İzmir Büyükşehir Belediyesi, engelli vatandaşların hayatın içinde olması için olağanüstü gayret gösteriyor.
Engelli otobüsleri, onların erişebilirliğini artırıcı yatırımları, sosyal hayata katılmalarını sağlayan projeleriyle diğer belediyelere fark atıyor.
Engelsİzmir, bu çalışmaların çatısını oluşturuyor.
2013 yılında yapılan Uluslararası Engelsİzmir Kongresi’nin teması, engellinin kentsel sorunları ve çözümleriydi.
Binaların, kaldırımların standartları tartışıldı.
Sonuçta, kamu kurum ve kuruluşlarının, işletmelerin, kaldırımların uluslararası engelli standartlarına kavuşturulması kararlaştırıldı.
Yollar, istasyonlar, iskelelerde engelliler için sarı yollar açıldı.
Kurum ve kuruluşlar, engellilerin hizmete kolayca ulaşabileceği hale getirildi.
Özetle kırmızı bayrak dönemi başlatıldı.
Bugün İzmir’de 45 kurum ve metro, vapur gibi araçlarda “Kırmızı Bayrak” dalgalanıyor.
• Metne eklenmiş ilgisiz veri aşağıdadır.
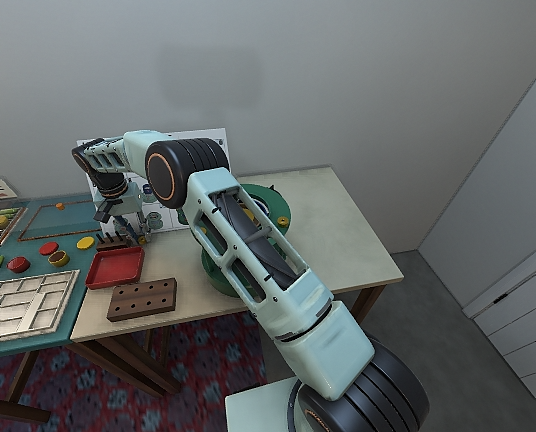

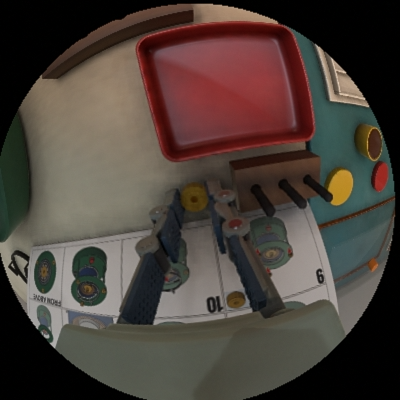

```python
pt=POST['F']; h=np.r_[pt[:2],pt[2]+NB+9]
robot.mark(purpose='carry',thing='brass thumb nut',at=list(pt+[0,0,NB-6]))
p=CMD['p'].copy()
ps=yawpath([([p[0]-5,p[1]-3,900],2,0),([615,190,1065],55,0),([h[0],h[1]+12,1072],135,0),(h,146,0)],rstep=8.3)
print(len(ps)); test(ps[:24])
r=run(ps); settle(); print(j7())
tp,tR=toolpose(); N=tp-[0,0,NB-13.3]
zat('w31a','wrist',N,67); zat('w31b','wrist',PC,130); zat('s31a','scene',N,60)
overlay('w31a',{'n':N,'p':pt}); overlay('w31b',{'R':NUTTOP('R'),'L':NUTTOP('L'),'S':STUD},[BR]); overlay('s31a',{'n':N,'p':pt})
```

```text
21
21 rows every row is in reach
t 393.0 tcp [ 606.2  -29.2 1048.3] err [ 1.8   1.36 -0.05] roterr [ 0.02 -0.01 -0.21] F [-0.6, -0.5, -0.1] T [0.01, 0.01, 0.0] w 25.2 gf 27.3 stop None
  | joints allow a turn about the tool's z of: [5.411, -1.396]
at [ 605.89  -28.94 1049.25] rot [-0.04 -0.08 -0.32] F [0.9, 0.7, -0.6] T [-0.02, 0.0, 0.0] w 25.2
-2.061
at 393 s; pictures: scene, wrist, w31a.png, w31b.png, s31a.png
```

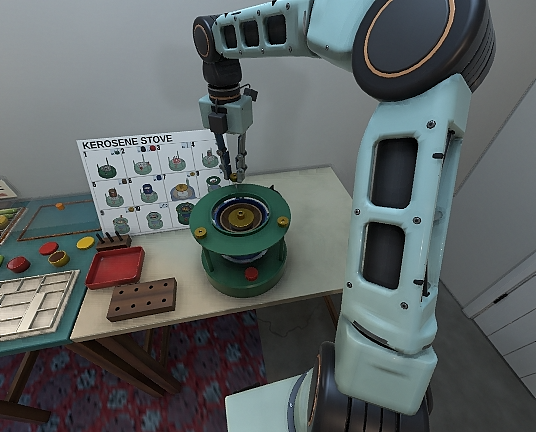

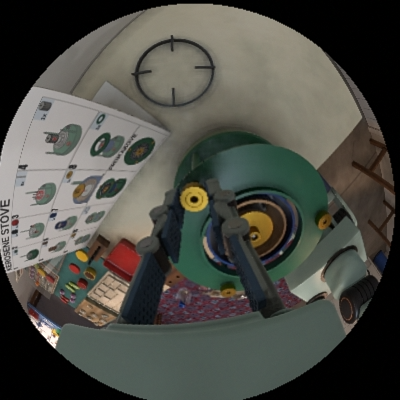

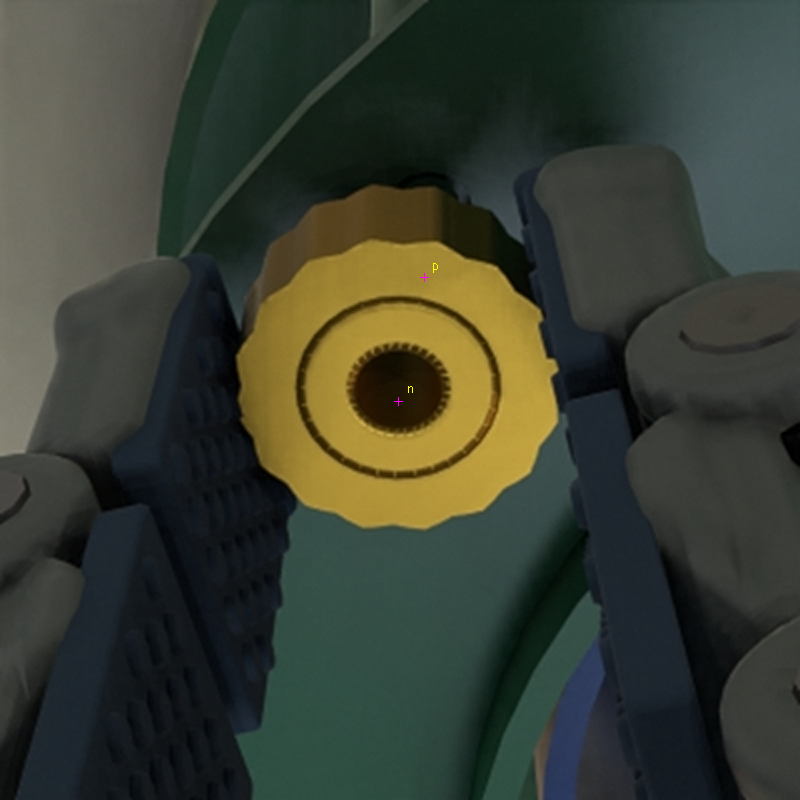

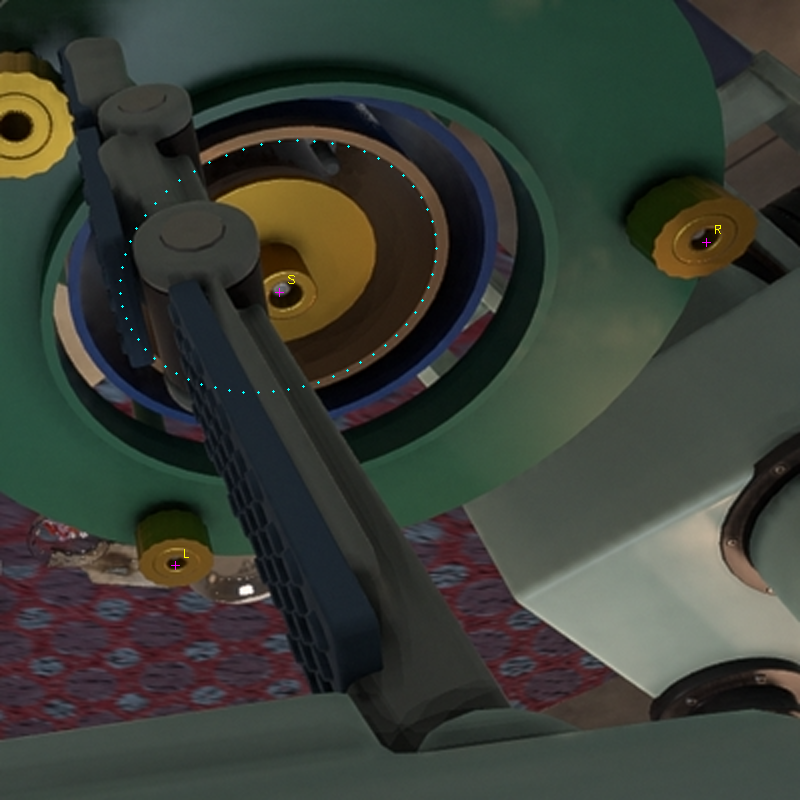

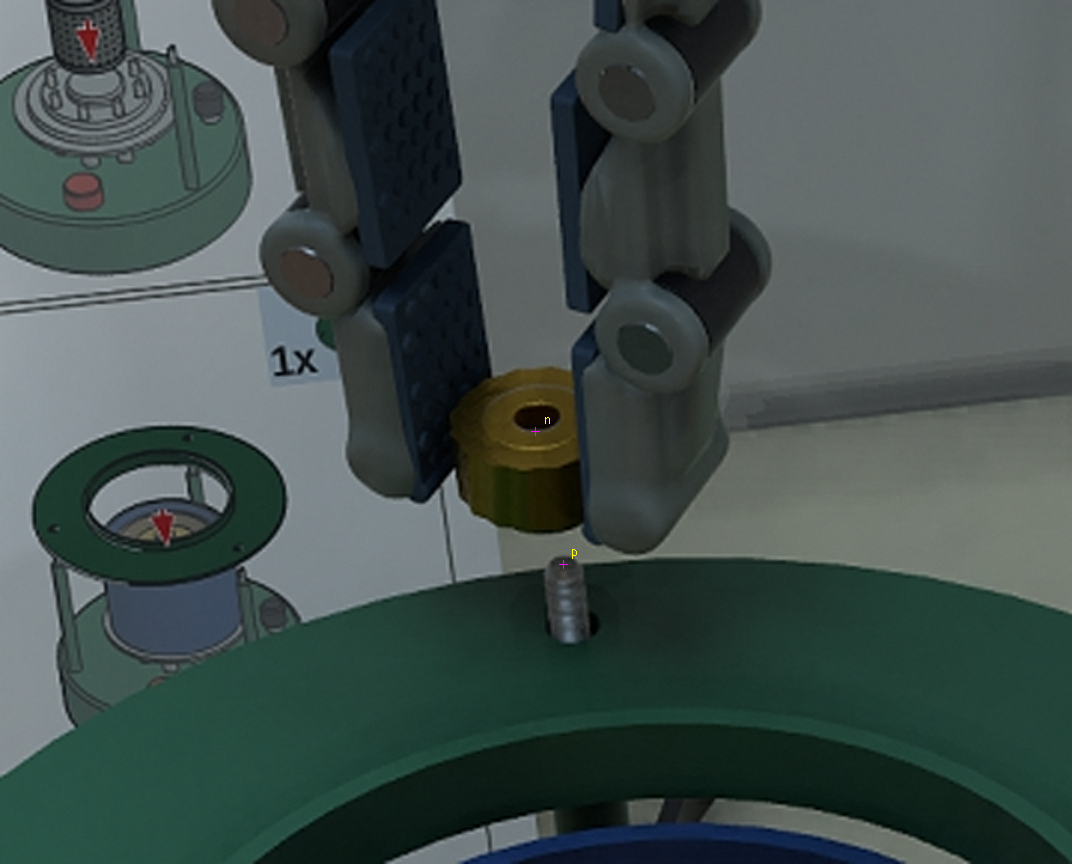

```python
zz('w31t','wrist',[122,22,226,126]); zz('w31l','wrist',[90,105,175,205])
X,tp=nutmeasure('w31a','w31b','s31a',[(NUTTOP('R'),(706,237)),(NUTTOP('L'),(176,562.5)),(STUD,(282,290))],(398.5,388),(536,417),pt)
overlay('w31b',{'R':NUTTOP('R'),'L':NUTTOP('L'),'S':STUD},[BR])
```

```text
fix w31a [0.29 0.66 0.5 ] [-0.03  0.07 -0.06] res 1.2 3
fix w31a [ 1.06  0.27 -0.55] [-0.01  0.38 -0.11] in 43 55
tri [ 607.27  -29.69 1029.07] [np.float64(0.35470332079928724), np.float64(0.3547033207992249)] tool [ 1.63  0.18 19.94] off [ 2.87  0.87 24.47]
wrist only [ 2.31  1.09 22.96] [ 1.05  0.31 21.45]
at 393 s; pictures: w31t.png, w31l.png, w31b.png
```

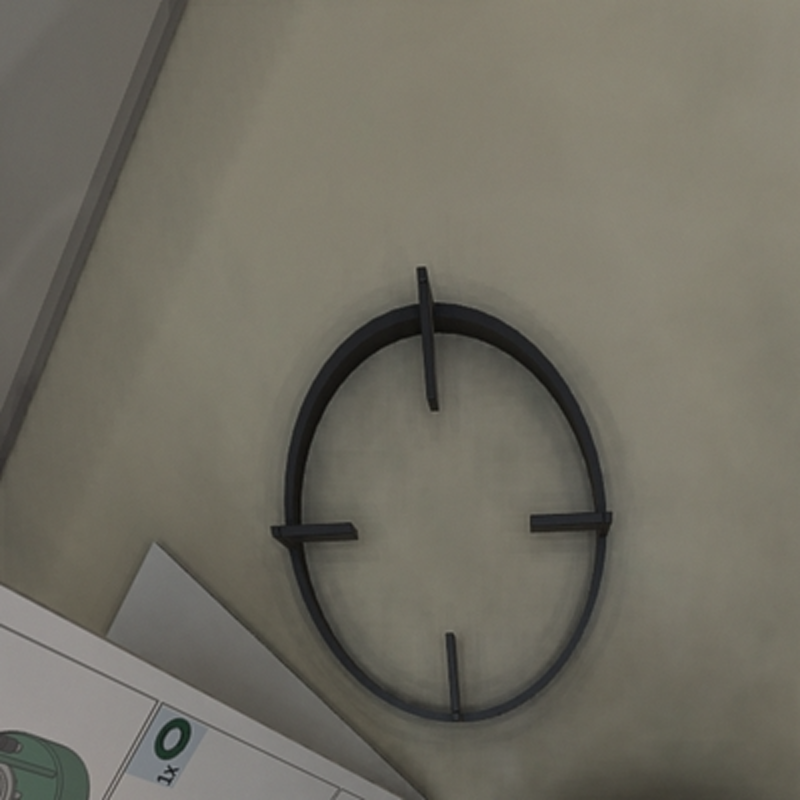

Engelsİzmir yönetimi, kırmızı bayraklı kurumları belli aralıklarla denetleyecek mekanizmayı da hayata geçiriyor.
Geçen yıl, Engelsİzmir Kongresi’nin ikincisi yapıldı.
Bu sefer ana tema, farkındalık oluşturmaktı.
Engellilerin sanata, sosyal hayata katılmalarını sağlayacak adımlar atıldı, politikalar üretildi.
Nitekim Büyükşehir’in açtığı “Farkındalık Merkezi”nde, 3 bine yakın öğrenciye, engellilerin ne gibi zorluklarla yaşadıklarına ve onların hayatını kolaylaştıracak adımlara dair eğitimler veriyor.
Bu merkez, Türkiye’de bir ilk.
Dünyada ise birkaç tane var.
Engelliler, 2. Engelsİzmir Kongresi’nin ardından sosyal hayatın içinde daha çok yer almaya başladılar.
2018 yılının 1-3 Kasım tarihleri arasında İzmir’de 3. Engelsİzmir Kongresi gerçekleştirilecek.
Kongre Yürütme Kurulu’nun başında, tabii ki öncekilerde olduğu gibi yine Doç. Dr. Levent Köstem var.
Bu kez tema, engellilerin istihdamı olacak.
Levent Köstem, ilk iki kongrede elde edilen sonuçların ardından engelli istihdamı sorununu da çözmek için yola çıktıklarını anlattı.
Gerisini, Köstem’den dinleyelim:
“Pek çok Avrupa ülkesinde engellilere büyük hizmetler veren platformlar var. Hepsiyle dirsek teması halindeyiz.
Üçüncü kongrenin ardından bir merkez açacağız.
Orada, çoğunlukla engellilerin çalıştığı üretim alanları oluşturacağız.
Almanya’da bunun pek çok örneği var.
Mesela 1500 dönümlük bir arazide küçükbaş, büyükbaş hayvancılık yapılacak.
Enerji üretimi, seracılık, bitki yetiştirme, satış gibi iş alanlarını çoğaltacağız.
Engellilerin çalışacağı bir çamaşırhane açabiliriz.
Engelliler, engellerinin dozuna göre, bu işlerde çalışacak.
Buralarda normal insanlar da çalışacak. Böyle bir konsept oluşturacağız.
‘Al şu 600 lira engelli maaşını, otur evinde’ dönemini bitireceğiz.
Bu merkez de Türkiye’de bir ilk olacak.
Olayın bir de devlet ayağı var.
Mesela devlet, işverene belli sayıda engelli çalıştırma mecburiyeti getirdi.
Fakat işveren, ‘Benim işyerim, engelli çalıştırmaya müsait değil’ diyor.
Gerçekten müsait değilse, Avrupa’da o şirket, engellilerden hizmet alımı yapmakla zorunlu kılınıyor.
Türkiye’de de böyle bir yasa yok.
Benzer bir yasa çıkarılırsa, engelli istihdamı daha da iyi düzeye gelir.”
HHH
Engelli dostu İzmir’in engelli dostu Başkanı Aziz Kocaoğlu’na...
Hayatını engellilere adamış, bu uğurda çok emekler vermiş Doç. Dr. Levent Köstem’e...
Bu konuda hiçbir fedakarlığı esirgemeyen İzmirli kurum ve kuruluşlara...
Engelliler adına teşekkür borçluyuz.